She paused. “ I’m not good with these kind of discussions.”

“What kind of discussions would that be?” Sam asked, bewildered.

Helen squeezed her eyes shut and rubbed her left hand across her eye, trying to contain herself.
She breathed deeply, and plunged ahead. “This morning when I asked Wilson how you were
feeling, he told me. He told me that...you have cancer.” The word dropped off Helen’s tongue
into the middle of the room. She stared at Samantha waiting for her to say something.

Sam was speechless, she walked into the living room where she sat down on the sofa. She stared
straight ahead, and tried to formulate an intelligent response, but none would come.

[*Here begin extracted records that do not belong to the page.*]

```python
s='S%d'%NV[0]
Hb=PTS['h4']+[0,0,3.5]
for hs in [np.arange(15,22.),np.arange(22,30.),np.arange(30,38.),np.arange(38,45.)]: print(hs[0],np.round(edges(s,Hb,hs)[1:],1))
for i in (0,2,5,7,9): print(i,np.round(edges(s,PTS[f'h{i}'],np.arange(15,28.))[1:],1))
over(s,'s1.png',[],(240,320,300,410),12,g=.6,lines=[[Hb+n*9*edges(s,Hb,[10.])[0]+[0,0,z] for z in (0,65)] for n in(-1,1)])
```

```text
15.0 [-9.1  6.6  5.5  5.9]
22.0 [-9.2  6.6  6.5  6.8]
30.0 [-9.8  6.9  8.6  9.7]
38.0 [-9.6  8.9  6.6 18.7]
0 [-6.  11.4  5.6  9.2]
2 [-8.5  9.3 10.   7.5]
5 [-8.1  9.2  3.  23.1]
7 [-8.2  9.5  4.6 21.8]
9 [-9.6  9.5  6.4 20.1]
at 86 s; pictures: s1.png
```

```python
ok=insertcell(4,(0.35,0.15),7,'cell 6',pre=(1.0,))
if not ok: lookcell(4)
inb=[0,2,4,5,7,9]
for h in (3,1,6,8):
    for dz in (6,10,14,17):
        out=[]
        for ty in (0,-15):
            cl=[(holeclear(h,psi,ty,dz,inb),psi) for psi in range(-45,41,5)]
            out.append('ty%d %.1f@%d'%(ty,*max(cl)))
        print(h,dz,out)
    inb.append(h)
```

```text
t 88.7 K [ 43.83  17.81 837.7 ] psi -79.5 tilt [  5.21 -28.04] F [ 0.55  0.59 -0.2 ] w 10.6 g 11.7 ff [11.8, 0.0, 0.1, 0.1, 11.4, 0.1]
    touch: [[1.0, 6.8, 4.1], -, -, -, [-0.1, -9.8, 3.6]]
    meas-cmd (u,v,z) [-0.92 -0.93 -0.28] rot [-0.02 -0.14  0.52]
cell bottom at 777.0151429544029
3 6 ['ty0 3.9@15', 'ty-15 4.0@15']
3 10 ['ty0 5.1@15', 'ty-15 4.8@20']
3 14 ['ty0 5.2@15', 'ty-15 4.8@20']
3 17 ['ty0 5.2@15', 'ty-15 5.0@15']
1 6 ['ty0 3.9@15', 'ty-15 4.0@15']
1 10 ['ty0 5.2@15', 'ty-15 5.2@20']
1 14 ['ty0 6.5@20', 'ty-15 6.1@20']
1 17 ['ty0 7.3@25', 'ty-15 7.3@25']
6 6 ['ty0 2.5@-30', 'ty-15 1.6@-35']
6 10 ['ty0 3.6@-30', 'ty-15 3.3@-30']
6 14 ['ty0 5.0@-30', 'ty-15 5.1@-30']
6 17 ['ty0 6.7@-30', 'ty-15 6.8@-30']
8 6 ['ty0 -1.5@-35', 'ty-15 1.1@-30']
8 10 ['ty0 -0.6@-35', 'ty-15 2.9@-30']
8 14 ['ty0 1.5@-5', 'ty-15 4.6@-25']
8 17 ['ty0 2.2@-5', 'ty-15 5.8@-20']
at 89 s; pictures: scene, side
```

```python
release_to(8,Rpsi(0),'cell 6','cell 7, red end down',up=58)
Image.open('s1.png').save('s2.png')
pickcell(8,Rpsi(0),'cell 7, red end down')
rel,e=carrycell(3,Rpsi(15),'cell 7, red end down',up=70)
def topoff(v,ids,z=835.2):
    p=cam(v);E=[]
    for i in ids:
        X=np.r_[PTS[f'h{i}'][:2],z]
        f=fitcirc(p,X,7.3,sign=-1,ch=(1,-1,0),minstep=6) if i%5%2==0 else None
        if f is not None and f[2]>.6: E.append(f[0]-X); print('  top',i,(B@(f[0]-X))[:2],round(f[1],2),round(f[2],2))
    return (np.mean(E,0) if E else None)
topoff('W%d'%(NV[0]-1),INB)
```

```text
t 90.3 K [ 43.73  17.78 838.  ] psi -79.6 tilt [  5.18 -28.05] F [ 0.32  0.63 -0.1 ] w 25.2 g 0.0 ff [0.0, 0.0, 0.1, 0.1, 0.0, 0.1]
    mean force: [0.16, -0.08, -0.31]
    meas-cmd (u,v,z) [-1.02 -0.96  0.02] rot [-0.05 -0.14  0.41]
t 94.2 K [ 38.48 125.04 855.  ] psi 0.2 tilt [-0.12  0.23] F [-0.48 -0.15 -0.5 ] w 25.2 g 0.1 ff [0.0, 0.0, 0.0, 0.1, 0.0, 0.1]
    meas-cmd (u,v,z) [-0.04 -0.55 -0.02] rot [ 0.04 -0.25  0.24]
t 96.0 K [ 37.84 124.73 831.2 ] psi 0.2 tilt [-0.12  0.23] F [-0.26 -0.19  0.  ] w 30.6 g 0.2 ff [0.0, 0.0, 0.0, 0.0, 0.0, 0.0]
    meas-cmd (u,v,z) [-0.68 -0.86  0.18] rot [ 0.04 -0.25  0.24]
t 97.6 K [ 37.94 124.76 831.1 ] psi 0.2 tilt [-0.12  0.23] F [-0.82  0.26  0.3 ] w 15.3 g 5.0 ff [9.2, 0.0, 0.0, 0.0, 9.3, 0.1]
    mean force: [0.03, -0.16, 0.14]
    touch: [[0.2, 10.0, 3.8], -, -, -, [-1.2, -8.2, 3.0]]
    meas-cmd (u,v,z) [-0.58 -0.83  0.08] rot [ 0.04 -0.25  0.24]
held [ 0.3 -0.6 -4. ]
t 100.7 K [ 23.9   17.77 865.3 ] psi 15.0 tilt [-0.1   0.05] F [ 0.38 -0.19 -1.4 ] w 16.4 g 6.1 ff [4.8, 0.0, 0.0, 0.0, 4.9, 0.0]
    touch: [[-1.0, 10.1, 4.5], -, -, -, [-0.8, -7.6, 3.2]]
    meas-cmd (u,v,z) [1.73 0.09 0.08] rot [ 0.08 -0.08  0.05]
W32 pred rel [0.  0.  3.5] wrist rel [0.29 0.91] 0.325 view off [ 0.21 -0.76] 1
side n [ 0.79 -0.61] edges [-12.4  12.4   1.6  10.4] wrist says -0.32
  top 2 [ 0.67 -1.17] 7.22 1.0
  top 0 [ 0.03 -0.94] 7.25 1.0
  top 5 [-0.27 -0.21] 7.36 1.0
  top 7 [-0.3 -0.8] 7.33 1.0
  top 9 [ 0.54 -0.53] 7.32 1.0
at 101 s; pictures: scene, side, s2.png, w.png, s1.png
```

She sat there
for, what felt like, a very long time before Helen walked over and sat beside her.

“Is that why you let me go?” Sam asked.

“Wilson told me that you were having a hard time, and I thought it would be best for you if you
didn’t have to deal with this project right now. I didn’t tell you about what Wilson had told me,
because I didn’t think that you even wanted me to know,” Helen said softly.

“This was why I didn’t want you to know. I didn’t want your pity, or your condolences. And I
don’t want you deciding if I feel well enough to work.” The tears were thick in Sam’s throat, and
she tried to swallow them, but they rose to the surface, and flowed freely down her cheeks. She
brushed them away in annoyance.

“I know, Sam. That’s why I had to come back. I had to tell you the truth.” Helen was stammering
for words to comfort the small woman, but nothing she could say would comfort the pains
Samantha felt. She reached over and pulled the woman close to her, and held her for what seemed
an eternity. The light outside disappeared, and finally Sam got up to find the light switch. Her eyes
were swollen, and her cheeks were still wet. She walked into the kitchen and put a kettle on the
stove. Helen just watched her from the sofa.

Sam brought two steaming mugs of tea over to Helen and sat down beside her. They sipped their
tea, and neither broke the silence that had formed. Several minutes later, when they had finished
Sam said, “I know it wasn’t fair of me not to tell you, but I wasn’t sure of what you’d say. I’ve
been tiptoeing around, afraid that Gwen Abbot would tell me I could no longer work for Imagine.
I guess it’s become this big ugly secret.”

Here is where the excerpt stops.